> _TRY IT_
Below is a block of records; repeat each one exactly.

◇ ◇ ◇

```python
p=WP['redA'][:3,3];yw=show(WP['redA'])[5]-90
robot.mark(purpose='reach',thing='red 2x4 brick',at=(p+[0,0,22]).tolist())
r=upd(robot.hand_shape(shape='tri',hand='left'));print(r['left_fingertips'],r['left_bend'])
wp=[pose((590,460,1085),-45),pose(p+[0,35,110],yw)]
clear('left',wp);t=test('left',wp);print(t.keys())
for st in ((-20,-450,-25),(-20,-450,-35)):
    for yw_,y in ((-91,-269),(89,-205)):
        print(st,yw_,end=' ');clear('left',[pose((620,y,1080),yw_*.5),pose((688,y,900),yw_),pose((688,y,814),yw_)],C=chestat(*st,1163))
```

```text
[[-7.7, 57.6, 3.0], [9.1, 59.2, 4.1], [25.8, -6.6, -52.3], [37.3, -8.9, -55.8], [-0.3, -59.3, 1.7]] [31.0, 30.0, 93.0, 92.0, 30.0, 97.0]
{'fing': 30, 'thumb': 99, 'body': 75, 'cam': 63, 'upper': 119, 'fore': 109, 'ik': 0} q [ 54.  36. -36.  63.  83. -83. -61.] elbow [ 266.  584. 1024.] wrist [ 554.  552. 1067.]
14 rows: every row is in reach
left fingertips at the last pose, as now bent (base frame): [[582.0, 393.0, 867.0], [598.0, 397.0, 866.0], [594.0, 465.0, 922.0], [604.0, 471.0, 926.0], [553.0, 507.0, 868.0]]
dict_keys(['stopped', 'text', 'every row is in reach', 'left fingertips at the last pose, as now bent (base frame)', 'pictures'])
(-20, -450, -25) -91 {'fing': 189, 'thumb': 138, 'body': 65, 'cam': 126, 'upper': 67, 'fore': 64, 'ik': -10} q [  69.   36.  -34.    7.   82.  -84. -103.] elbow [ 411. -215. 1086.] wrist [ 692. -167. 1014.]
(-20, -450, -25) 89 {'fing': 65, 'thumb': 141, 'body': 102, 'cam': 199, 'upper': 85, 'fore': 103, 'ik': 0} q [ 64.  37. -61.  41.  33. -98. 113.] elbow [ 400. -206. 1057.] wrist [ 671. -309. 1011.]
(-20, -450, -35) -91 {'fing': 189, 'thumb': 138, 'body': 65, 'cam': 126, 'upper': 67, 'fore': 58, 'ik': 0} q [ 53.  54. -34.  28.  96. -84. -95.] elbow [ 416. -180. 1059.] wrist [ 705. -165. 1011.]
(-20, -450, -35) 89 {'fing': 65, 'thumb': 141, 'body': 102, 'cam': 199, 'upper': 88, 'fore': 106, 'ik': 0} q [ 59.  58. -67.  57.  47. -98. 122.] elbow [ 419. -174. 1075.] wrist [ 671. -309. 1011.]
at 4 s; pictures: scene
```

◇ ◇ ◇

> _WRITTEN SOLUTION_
```python
p=WP['redA'][:3,3];yw=show(WP['redA'])[5]-90
robot.mark(purpose='reach',thing='red 2x4 brick',at=(p+[0,0,22]).tolist())
r=upd(robot.hand_shape(shape='tri',hand='left'));print(r['left_fingertips'],r['left_bend'])
wp=[pose((590,460,1085),-45),pose(p+[0,35,110],yw)]
clear('left',wp);t=test('left',wp);print(t.keys())
for st in ((-20,-450,-25),(-20,-450,-35)):
    for yw_,y in ((-91,-269),(89,-205)):
        print(st,yw_,end=' ');clear('left',[pose((620,y,1080),yw_*.5),pose((688,y,900),yw_),pose((688,y,814),yw_)],C=chestat(*st,1163))
```

```text
[[-7.7, 57.6, 3.0], [9.1, 59.2, 4.1], [25.8, -6.6, -52.3], [37.3, -8.9, -55.8], [-0.3, -59.3, 1.7]] [31.0, 30.0, 93.0, 92.0, 30.0, 97.0]
{'fing': 30, 'thumb': 99, 'body': 75, 'cam': 63, 'upper': 119, 'fore': 109, 'ik': 0} q [ 54.  36. -36.  63.  83. -83. -61.] elbow [ 266.  584. 1024.] wrist [ 554.  552. 1067.]
14 rows: every row is in reach
left fingertips at the last pose, as now bent (base frame): [[582.0, 393.0, 867.0], [598.0, 397.0, 866.0], [594.0, 465.0, 922.0], [604.0, 471.0, 926.0], [553.0, 507.0, 868.0]]
dict_keys(['stopped', 'text', 'every row is in reach', 'left fingertips at the last pose, as now bent (base frame)', 'pictures'])
(-20, -450, -25) -91 {'fing': 189, 'thumb': 138, 'body': 65, 'cam': 126, 'upper': 67, 'fore': 64, 'ik': -10} q [  69.   36.  -34.    7.   82.  -84. -103.] elbow [ 411. -215. 1086.] wrist [ 692. -167. 1014.]
(-20, -450, -25) 89 {'fing': 65, 'thumb': 141, 'body': 102, 'cam': 199, 'upper': 85, 'fore': 103, 'ik': 0} q [ 64.  37. -61.  41.  33. -98. 113.] elbow [ 400. -206. 1057.] wrist [ 671. -309. 1011.]
(-20, -450, -35) -91 {'fing': 189, 'thumb': 138, 'body': 65, 'cam': 126, 'upper': 67, 'fore': 58, 'ik': 0} q [ 53.  54. -34.  28.  96. -84. -95.] elbow [ 416. -180. 1059.] wrist [ 705. -165. 1011.]
(-20, -450, -35) 89 {'fing': 65, 'thumb': 141, 'body': 102, 'cam': 199, 'upper': 88, 'fore': 106, 'ik': 0} q [ 59.  58. -67.  57.  47. -98. 122.] elbow [ 419. -174. 1075.] wrist [ 671. -309. 1011.]
at 4 s; pictures: scene
```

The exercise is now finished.